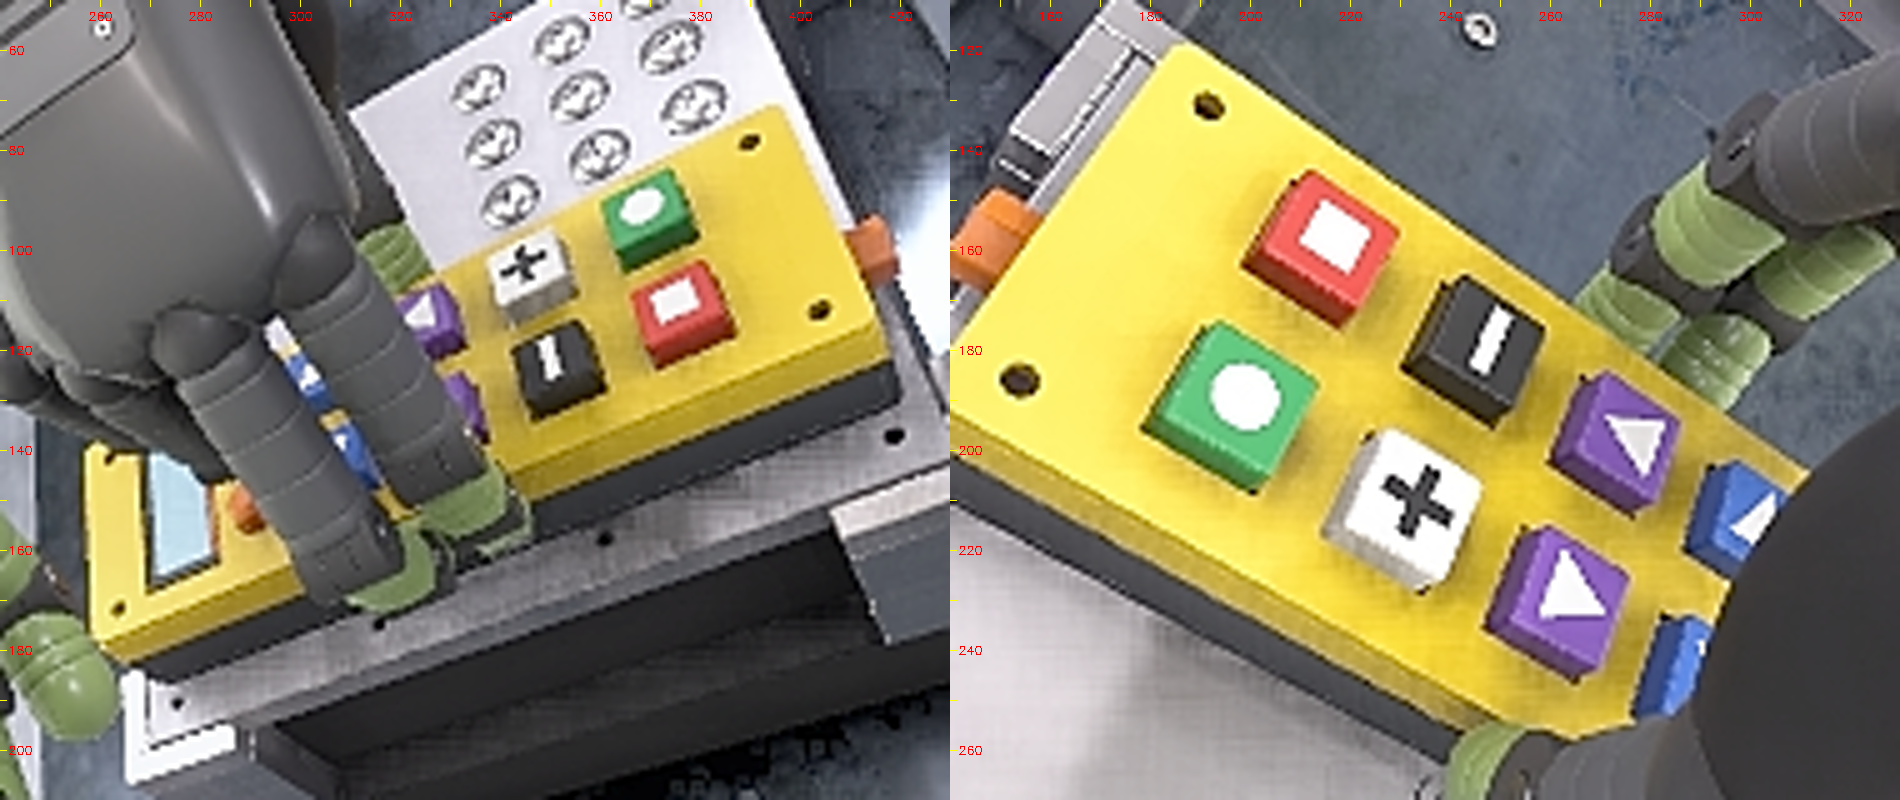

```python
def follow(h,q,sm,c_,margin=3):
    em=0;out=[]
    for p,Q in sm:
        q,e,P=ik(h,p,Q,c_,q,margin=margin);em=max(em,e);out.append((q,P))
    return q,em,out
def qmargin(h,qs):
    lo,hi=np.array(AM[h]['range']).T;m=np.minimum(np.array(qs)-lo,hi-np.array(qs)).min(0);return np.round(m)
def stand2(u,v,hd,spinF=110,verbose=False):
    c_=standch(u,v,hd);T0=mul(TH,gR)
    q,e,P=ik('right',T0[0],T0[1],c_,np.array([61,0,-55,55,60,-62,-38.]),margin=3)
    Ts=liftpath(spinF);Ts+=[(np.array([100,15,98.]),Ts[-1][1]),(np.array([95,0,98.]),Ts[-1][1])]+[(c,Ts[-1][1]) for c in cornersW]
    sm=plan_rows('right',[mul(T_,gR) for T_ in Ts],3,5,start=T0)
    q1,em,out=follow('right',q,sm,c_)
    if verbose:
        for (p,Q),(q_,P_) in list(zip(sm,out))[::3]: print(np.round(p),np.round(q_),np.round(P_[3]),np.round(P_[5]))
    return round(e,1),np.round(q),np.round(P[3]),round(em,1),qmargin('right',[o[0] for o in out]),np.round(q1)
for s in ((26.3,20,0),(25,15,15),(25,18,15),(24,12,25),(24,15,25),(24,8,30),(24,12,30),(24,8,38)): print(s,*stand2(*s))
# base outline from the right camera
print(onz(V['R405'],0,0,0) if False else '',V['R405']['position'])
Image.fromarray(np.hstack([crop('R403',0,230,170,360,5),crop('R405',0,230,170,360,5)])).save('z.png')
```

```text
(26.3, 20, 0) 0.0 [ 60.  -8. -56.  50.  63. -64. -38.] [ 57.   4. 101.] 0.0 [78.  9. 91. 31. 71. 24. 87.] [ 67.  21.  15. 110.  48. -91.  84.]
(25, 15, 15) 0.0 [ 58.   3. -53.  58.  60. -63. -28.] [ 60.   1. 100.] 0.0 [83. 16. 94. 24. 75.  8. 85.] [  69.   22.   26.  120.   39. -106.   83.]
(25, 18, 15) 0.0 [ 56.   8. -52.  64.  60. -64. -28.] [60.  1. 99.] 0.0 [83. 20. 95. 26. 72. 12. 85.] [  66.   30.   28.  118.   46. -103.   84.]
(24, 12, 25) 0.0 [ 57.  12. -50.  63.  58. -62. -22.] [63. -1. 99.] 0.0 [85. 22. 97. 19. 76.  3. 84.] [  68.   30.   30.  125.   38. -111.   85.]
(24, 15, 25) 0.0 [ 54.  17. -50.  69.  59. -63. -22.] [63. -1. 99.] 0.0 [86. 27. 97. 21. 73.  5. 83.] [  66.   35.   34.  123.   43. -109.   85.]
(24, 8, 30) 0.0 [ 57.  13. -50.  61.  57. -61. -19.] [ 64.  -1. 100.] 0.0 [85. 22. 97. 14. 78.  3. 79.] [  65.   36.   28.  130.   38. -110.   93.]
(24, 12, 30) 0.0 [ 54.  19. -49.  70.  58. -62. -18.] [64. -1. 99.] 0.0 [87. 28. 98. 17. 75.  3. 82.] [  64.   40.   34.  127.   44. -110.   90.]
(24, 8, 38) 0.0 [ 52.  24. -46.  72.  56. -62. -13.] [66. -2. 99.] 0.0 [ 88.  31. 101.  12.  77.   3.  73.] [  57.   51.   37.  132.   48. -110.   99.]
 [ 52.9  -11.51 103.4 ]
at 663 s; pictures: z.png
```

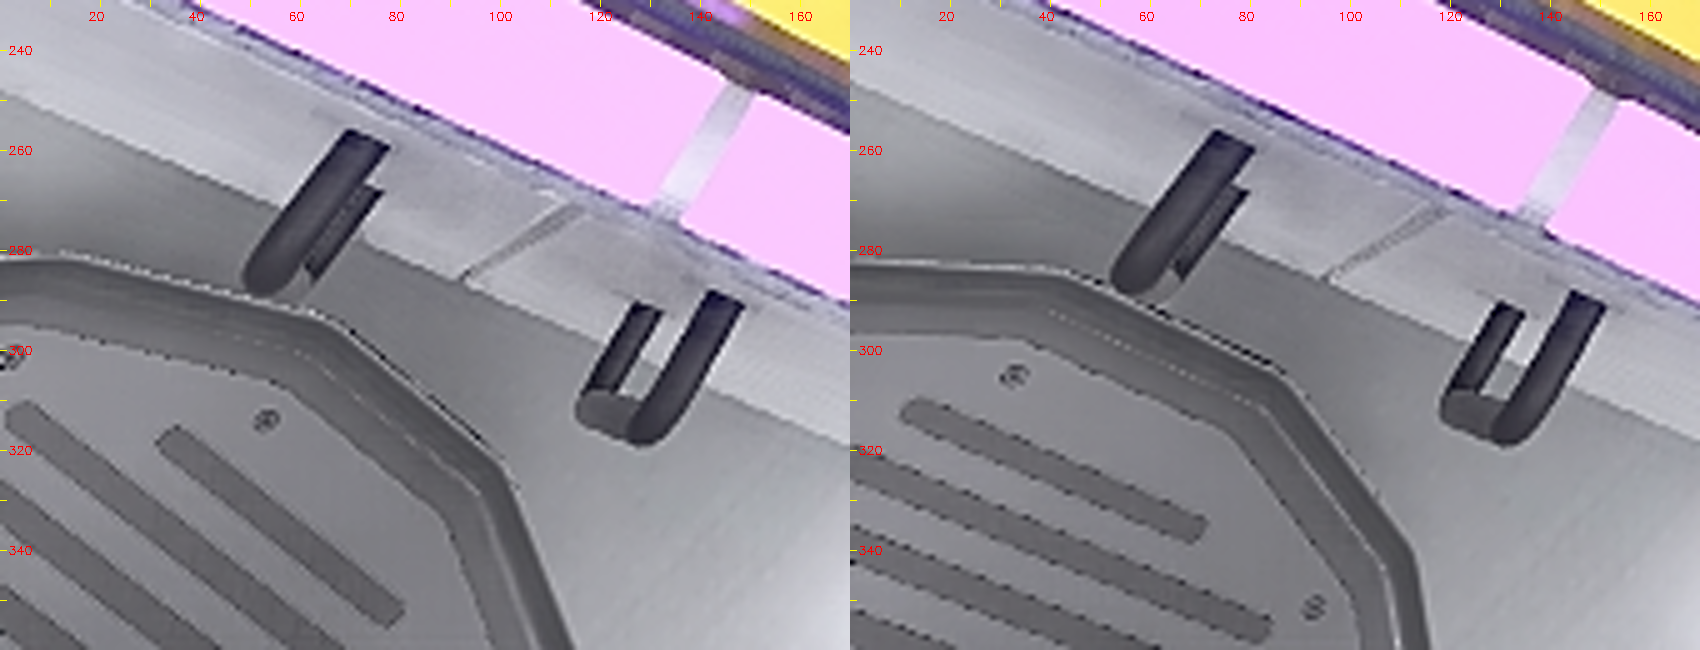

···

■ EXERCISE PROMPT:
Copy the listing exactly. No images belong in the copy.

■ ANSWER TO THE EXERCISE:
```python
def follow(h,q,sm,c_,margin=3):
    em=0;out=[]
    for p,Q in sm:
        q,e,P=ik(h,p,Q,c_,q,margin=margin);em=max(em,e);out.append((q,P))
    return q,em,out
def qmargin(h,qs):
    lo,hi=np.array(AM[h]['range']).T;m=np.minimum(np.array(qs)-lo,hi-np.array(qs)).min(0);return np.round(m)
def stand2(u,v,hd,spinF=110,verbose=False):
    c_=standch(u,v,hd);T0=mul(TH,gR)
    q,e,P=ik('right',T0[0],T0[1],c_,np.array([61,0,-55,55,60,-62,-38.]),margin=3)
    Ts=liftpath(spinF);Ts+=[(np.array([100,15,98.]),Ts[-1][1]),(np.array([95,0,98.]),Ts[-1][1])]+[(c,Ts[-1][1]) for c in cornersW]
    sm=plan_rows('right',[mul(T_,gR) for T_ in Ts],3,5,start=T0)
    q1,em,out=follow('right',q,sm,c_)
    if verbose:
        for (p,Q),(q_,P_) in list(zip(sm,out))[::3]: print(np.round(p),np.round(q_),np.round(P_[3]),np.round(P_[5]))
    return round(e,1),np.round(q),np.round(P[3]),round(em,1),qmargin('right',[o[0] for o in out]),np.round(q1)
for s in ((26.3,20,0),(25,15,15),(25,18,15),(24,12,25),(24,15,25),(24,8,30),(24,12,30),(24,8,38)): print(s,*stand2(*s))
# base outline from the right camera
print(onz(V['R405'],0,0,0) if False else '',V['R405']['position'])
Image.fromarray(np.hstack([crop('R403',0,230,170,360,5),crop('R405',0,230,170,360,5)])).save('z.png')
```

```text
(26.3, 20, 0) 0.0 [ 60.  -8. -56.  50.  63. -64. -38.] [ 57.   4. 101.] 0.0 [78.  9. 91. 31. 71. 24. 87.] [ 67.  21.  15. 110.  48. -91.  84.]
(25, 15, 15) 0.0 [ 58.   3. -53.  58.  60. -63. -28.] [ 60.   1. 100.] 0.0 [83. 16. 94. 24. 75.  8. 85.] [  69.   22.   26.  120.   39. -106.   83.]
(25, 18, 15) 0.0 [ 56.   8. -52.  64.  60. -64. -28.] [60.  1. 99.] 0.0 [83. 20. 95. 26. 72. 12. 85.] [  66.   30.   28.  118.   46. -103.   84.]
(24, 12, 25) 0.0 [ 57.  12. -50.  63.  58. -62. -22.] [63. -1. 99.] 0.0 [85. 22. 97. 19. 76.  3. 84.] [  68.   30.   30.  125.   38. -111.   85.]
(24, 15, 25) 0.0 [ 54.  17. -50.  69.  59. -63. -22.] [63. -1. 99.] 0.0 [86. 27. 97. 21. 73.  5. 83.] [  66.   35.   34.  123.   43. -109.   85.]
(24, 8, 30) 0.0 [ 57.  13. -50.  61.  57. -61. -19.] [ 64.  -1. 100.] 0.0 [85. 22. 97. 14. 78.  3. 79.] [  65.   36.   28.  130.   38. -110.   93.]
(24, 12, 30) 0.0 [ 54.  19. -49.  70.  58. -62. -18.] [64. -1. 99.] 0.0 [87. 28. 98. 17. 75.  3. 82.] [  64.   40.   34.  127.   44. -110.   90.]
(24, 8, 38) 0.0 [ 52.  24. -46.  72.  56. -62. -13.] [66. -2. 99.] 0.0 [ 88.  31. 101.  12.  77.   3.  73.] [  57.   51.   37.  132.   48. -110.   99.]
 [ 52.9  -11.51 103.4 ]
at 663 s; pictures: z.png
```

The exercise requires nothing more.